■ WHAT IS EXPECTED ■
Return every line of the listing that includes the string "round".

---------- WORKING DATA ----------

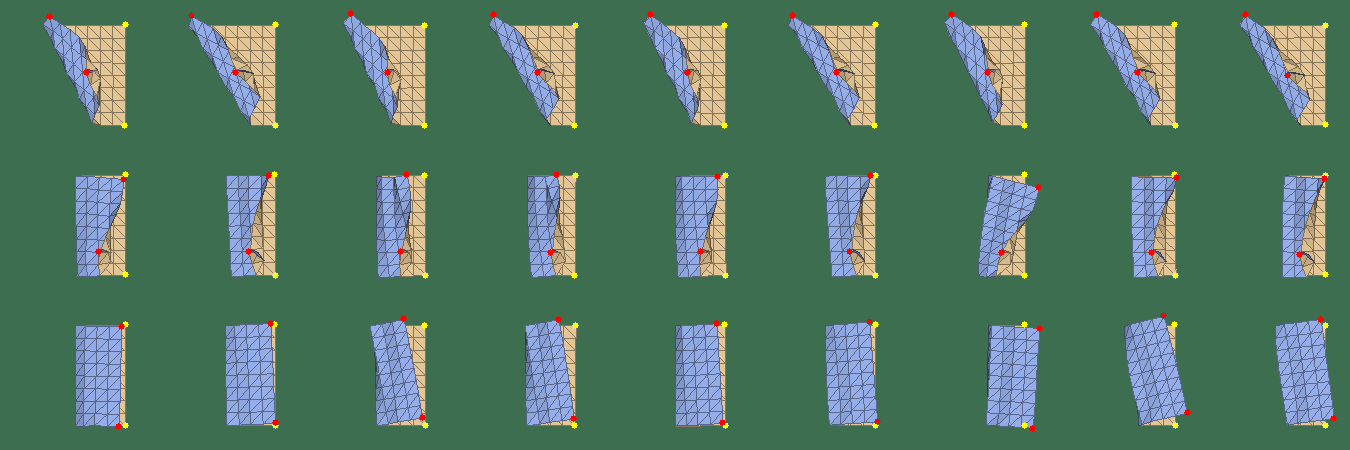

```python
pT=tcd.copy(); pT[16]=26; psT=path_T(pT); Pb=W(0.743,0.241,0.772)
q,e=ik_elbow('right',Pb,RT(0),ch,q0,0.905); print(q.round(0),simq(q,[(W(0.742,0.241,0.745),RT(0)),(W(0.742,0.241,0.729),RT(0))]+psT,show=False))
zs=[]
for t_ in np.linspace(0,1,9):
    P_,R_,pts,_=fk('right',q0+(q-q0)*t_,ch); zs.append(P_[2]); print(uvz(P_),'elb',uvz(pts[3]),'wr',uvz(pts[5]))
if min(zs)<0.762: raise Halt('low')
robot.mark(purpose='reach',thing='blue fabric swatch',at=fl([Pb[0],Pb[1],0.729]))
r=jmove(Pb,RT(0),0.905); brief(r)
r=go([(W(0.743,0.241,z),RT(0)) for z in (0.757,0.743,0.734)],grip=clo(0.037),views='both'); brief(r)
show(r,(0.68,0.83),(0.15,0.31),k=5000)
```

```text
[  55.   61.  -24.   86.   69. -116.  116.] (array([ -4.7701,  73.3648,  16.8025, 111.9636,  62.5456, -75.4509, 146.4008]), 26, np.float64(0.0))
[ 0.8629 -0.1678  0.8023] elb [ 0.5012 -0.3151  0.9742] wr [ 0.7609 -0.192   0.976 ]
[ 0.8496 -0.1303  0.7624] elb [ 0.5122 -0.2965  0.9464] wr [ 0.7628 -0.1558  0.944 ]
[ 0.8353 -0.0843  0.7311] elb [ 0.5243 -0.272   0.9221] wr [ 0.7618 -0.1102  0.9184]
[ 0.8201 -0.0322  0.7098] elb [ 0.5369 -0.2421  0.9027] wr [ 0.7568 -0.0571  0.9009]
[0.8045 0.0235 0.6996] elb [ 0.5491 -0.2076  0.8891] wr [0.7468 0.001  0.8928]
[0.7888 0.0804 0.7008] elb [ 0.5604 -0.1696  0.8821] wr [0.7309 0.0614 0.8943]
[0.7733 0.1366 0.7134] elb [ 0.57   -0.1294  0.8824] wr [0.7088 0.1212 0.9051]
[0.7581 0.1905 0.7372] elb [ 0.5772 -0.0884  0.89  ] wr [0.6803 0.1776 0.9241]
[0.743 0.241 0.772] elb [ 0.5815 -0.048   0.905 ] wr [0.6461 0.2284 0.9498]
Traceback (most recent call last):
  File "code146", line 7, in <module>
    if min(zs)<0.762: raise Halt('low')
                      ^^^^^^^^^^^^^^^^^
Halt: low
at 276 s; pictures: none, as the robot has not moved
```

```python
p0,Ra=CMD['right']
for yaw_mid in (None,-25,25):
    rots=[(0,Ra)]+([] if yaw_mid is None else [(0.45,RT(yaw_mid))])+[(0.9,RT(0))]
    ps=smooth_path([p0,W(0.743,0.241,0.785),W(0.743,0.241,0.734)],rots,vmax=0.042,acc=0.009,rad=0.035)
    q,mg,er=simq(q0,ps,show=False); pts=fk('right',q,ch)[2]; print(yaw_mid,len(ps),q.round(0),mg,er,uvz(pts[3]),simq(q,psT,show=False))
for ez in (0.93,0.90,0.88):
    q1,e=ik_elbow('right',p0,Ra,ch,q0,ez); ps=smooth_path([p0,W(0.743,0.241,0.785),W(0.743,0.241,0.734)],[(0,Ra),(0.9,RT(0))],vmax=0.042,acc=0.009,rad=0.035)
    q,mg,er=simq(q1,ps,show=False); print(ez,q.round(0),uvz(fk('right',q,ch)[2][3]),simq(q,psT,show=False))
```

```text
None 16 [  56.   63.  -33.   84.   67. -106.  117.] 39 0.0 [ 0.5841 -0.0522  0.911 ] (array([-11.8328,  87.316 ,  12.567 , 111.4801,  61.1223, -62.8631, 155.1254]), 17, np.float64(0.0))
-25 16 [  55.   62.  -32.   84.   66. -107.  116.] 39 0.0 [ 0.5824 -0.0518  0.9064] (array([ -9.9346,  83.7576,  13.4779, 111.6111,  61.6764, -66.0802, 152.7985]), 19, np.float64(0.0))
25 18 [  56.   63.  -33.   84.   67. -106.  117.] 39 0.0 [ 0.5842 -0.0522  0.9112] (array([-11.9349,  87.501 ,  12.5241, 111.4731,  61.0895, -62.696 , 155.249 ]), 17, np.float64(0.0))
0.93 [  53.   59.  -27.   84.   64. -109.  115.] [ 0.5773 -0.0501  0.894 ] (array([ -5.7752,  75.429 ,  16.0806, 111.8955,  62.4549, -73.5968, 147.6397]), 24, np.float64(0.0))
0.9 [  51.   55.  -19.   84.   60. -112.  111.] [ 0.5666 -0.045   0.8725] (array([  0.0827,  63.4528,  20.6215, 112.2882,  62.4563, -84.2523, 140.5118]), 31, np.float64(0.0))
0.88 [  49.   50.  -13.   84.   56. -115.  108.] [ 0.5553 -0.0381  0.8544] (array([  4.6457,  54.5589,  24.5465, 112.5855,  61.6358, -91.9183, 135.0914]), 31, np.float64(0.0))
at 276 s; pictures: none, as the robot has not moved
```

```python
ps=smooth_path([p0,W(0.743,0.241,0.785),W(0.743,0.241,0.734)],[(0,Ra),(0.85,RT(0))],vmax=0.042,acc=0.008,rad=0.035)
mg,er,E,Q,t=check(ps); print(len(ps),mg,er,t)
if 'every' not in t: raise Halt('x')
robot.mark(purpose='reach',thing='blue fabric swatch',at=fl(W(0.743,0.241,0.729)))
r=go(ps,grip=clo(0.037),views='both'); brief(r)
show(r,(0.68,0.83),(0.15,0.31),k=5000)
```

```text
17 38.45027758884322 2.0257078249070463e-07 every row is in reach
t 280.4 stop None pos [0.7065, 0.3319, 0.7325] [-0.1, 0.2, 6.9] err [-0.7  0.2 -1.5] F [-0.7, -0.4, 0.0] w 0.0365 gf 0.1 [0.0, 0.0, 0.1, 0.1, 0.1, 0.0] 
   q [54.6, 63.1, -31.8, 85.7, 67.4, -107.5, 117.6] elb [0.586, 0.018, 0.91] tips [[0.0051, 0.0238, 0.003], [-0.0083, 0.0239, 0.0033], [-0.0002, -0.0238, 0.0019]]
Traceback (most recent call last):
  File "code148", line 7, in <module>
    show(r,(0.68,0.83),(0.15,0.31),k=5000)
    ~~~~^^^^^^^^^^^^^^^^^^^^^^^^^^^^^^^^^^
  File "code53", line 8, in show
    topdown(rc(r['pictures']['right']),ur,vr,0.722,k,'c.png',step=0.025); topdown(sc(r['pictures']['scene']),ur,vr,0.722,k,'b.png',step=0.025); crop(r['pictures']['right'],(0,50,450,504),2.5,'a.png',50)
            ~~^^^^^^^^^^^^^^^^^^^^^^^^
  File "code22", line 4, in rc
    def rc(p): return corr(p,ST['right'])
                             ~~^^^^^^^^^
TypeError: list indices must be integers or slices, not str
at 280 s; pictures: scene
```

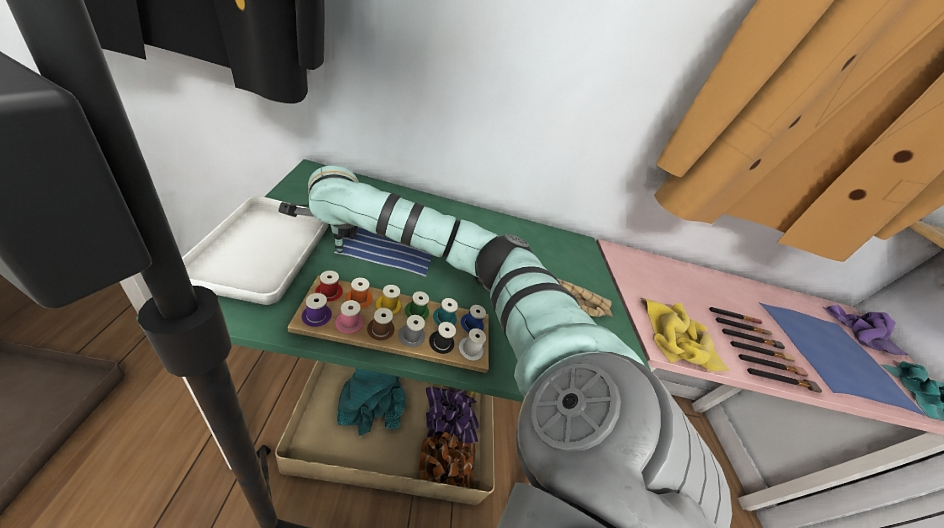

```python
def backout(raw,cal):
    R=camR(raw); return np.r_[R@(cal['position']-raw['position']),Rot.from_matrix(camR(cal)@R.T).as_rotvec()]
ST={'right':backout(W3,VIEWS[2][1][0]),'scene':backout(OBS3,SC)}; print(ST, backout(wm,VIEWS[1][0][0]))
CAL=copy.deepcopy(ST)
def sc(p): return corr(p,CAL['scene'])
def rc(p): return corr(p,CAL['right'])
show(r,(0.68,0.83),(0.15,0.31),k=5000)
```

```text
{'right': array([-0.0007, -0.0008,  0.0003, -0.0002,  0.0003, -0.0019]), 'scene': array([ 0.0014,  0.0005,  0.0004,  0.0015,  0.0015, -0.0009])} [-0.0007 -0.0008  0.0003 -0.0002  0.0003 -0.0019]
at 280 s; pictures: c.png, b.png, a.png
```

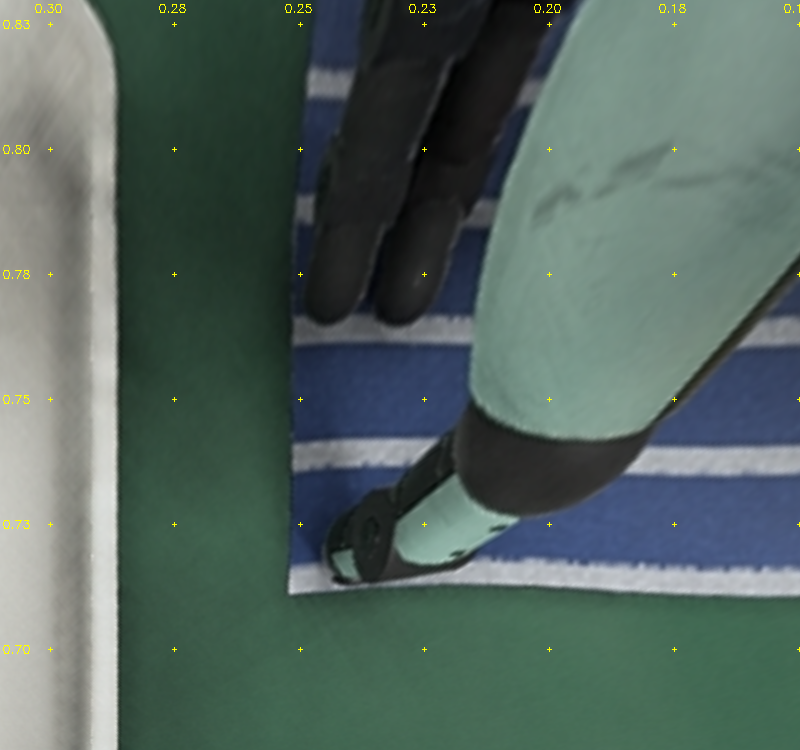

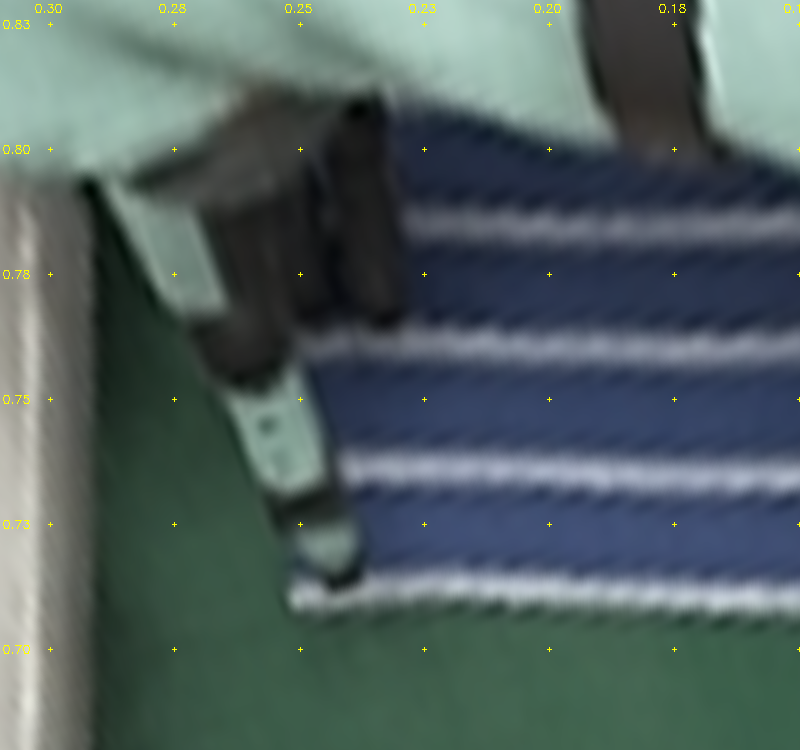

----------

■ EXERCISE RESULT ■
q,e=ik_elbow('right',Pb,RT(0),ch,q0,0.905); print(q.round(0),simq(q,[(W(0.742,0.241,0.745),RT(0)),(W(0.742,0.241,0.729),RT(0))]+psT,show=False))
    q,mg,er=simq(q0,ps,show=False); pts=fk('right',q,ch)[2]; print(yaw_mid,len(ps),q.round(0),mg,er,uvz(pts[3]),simq(q,psT,show=False))
    q,mg,er=simq(q1,ps,show=False); print(ez,q.round(0),uvz(fk('right',q,ch)[2][3]),simq(q,psT,show=False))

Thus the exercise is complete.